Penyaluran PKPS-BBM Dipercepat
Jakarta (Bali Post)-
Menteri Keuangan menginstruksikan penyaluran dana
Program Kompensasi Pengurangan Subsidi Bahan Bakar
Minyak (PKPS-BBM) untuk dipercepat. Saat ini Menkeu
telah mengeluarkan petunjuk pelaksanaan pencairan PKPS
tersebut melalui Peraturan Menteri Keuangan nomor
85/PMK.06/2005. Kepala Biro Hukum Departemen Keuangan
Hadiyanto di Jakarta, Kamis (29/9) kemarin mengatakan,
PKPS-BBM ini dilaksanakan untuk menjalankan kebijakan
pencabutan subsidi harga minyak dan mengatasi dampak
kenaikan harga BBM bagi masyarakat miskin.
PKPS meliputi tiga bidang, yakni pendidikan, kesehatan
dan infrastruktur pedesaan. Nilai total yang disediakan
pemerintah Rp 13,4 trilyun. Dalam bidang pendidikan yang
dianggarkan Rp 6,27 trilyun meliputi dua jenis kegiatan.
Yakni, Bantuan Operasional Sekolah (BOS) bagi Sekolah
Dasar, Sekolah Menengah Pertama (SMP) atau yang
sederajad baik negeri atau swasta. Kedua, bantuan khusus
murid untuk siwsa SMA/SMK/MA/SMLB negeri dan swasta.
Di bidang kesehatan, pagu yang dianggarkan Rp 3,87
trilyun diperuntukkan bagi program jaminan pemeliharaan
kesehatan bagi masyarakat miskin di puskesmas beserta
jaringannya. Kemudian, pelayanan kesehatan rujukan dan
pelayanan rawat inap kelas III RS pemerintah ataupun
swasta yang ditunjuk pemerintah.
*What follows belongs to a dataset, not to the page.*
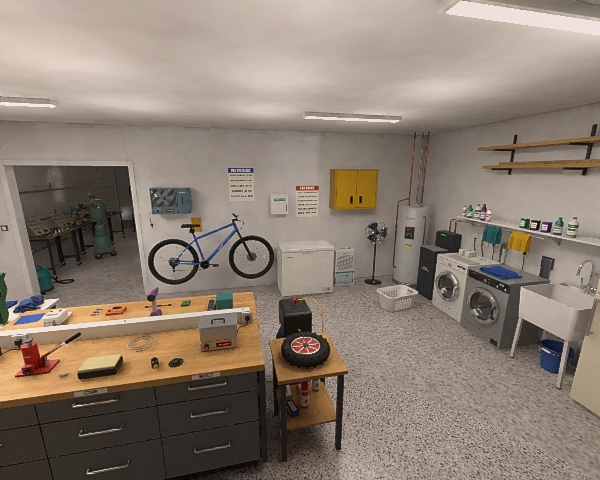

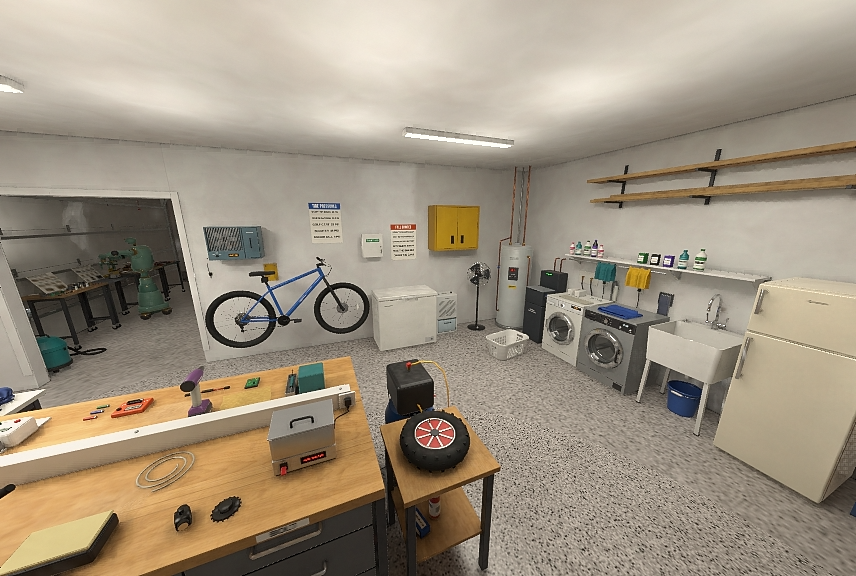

Dana disalurkan melalui
PT Askes. Kata Hadiyanto, program berikutnya
adalah penyelenggaraan pelayanan kesehatan di puskesmas
dan rujukan kelas III RS yang dijamin pemerintah, dengan
dana yang disalurkan melalui kuasa pengguna anggaran
yang ditunjuk oleh Menkes. Sedangkan dana infrastruktur
pedesaan bagi desa-desa tertinggal yang jumlahnya
mencapai 12.854 dianggarkan dana Rp 3,34 trilyun.
Sebelumnya, Menteri Negara Perencanaan Pembangunan
Nasional/Kepala Bappenas Sri Mulyani Indrawati
mengatakan, dari tiga program itu hanya infrastruktur
pedesaan yang penyerapannya rendah yakni baru mencapai
30 persen. Ditegaskan Hadiyanto, pelaksana PKPS-BBM
adalah Menteri Pendidikan dan Menteri Agama untuk bidang
pendidikan, Menteri Kesehatan untuk bidang kesehatan
serta Menteri Pekerjaan Umum untuk bidang infrastruktur
pedesaan. Menteri Keuangan meminta Menteri/pemimpin
lembaga menyusun petunjuk pelaksanaan untuk
masing-masing bidang dengan prosedur sesederhana mungkin
dan mudah dilaksanakan oleh para aparat pelaksana
program.
Selanjutnya dana PKPS-BBM dialokasikan pada Daftar Isian
Pelaksanaan Anggaran (DIPA). Penyaluran dana dilakukan
oleh para pengelola anggaran melalui kantor pelayanan
perbendaharaan negara (KPPN). Sedangkan pencairan
dananya dapat bekerjasama dengan lembaga keuangan/perbankan.
Tata cara penyaluran/pencairan dana PKPS-BBM diatur
lebih lanjut dengan Peraturan Direktur Jendral
Perbendaharaan. Untuk pengelolaan anggaran dan kegiatan
menyusun pertanggungjawaban atas pengelolaan dana,
diminta melaporkannya pada instansi vertikal pusat tiap
akhir bulan. Kepala KPPN melaporkan pelaksanaan
pencairan dananya pada Kepala Kanwil Ditjen
Perbendaharaan setempat tiap akhir bulan.